Desconstruir um mundo virtual que se fez tão presente tem sido uma tarefa difícil, pois o ócio sobre o qual esses pequenos conhecem, está associado ao consumo dessas telas com seus jogos e vídeos. É tão potente essa realidade, que, com meus 30 anos de magistério, nunca havia visto tamanho desconforto nas crianças em conseguir viver o presente com a mera simplicidade de estar e ser, de se permitir o gesto livre, leve e ao mesmo tempo regulado. Vejo semblantes preocupados, meninos e meninas com pouco ou nenhum repertório quando diante de um campo aberto…
O corpo fica paralisado, as mãozinhas suam e geralmente eles vêm em minha direção dizendo algo como:
“O que faço agora?”. “Estou entediado”.
Em cada lar há um combinado, um cuidado, sim, sabemos que há…
“Tela só por algumas horas por dia”, ou “Você não arrumou seu quarto então vai ficar sem o tablet.”

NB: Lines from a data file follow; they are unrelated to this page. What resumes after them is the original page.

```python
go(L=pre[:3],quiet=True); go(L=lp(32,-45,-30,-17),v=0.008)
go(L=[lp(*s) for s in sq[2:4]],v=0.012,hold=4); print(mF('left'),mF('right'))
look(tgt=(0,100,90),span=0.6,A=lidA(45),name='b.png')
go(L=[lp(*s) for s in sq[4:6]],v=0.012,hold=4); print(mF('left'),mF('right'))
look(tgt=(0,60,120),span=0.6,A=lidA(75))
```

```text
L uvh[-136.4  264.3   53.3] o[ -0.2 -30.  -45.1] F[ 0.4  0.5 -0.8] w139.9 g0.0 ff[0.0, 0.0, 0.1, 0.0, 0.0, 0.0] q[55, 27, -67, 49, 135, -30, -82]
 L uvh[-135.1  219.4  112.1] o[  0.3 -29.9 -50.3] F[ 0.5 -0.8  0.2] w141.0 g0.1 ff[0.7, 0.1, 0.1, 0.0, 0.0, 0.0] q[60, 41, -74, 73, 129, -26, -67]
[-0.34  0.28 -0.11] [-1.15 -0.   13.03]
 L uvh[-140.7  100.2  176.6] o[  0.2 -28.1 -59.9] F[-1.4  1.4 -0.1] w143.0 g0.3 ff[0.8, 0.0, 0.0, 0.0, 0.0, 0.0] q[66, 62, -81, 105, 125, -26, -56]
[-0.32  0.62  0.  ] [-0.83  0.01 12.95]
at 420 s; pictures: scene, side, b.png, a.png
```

Mas minha reflexão creio que tenha a intenção de ser mais profunda, procurar absorver essa necessidade quase inconsciente da nossa geração Alpha ou os chamados “Nativos digitais” de estarem sempre conectados.
Nossos pais, avós, bisavós e até tataravós, também estiveram expostos aos progressos tecnológicos de suas épocas, mas de fato temos que admitir o quanto cada vez mais o desafio aumenta no sentido principalmente de vivermos diariamente a necessidade de um resgate de tudo aquilo que a gente não viveu e precisa urgentemente viver!
A cada ano que passa, vejo em minhas turmas mais crianças que chegam ao 1º ano sem saberem pular corda, escalar ou subir em árvores. Também nunca se viu tamanho boom no surgimento de publicações literárias para a infância, especializadas em tratar do emocional, como um tipo de auto ajuda aos pequenos.
Ou seja, a equação que me vem à mente é: pouca natureza e vivência do corpo + grande exposição ao uso de telas e tecnologias virtuais = extrema dificuldade nas inteligências intra e interpessoal.
Então vamos lá pra fora, deixar os conflitos aparecerem, tratar dos joelhos ralados, secar as lágrimas, abraçar as inseguranças e perseguir nossa infância!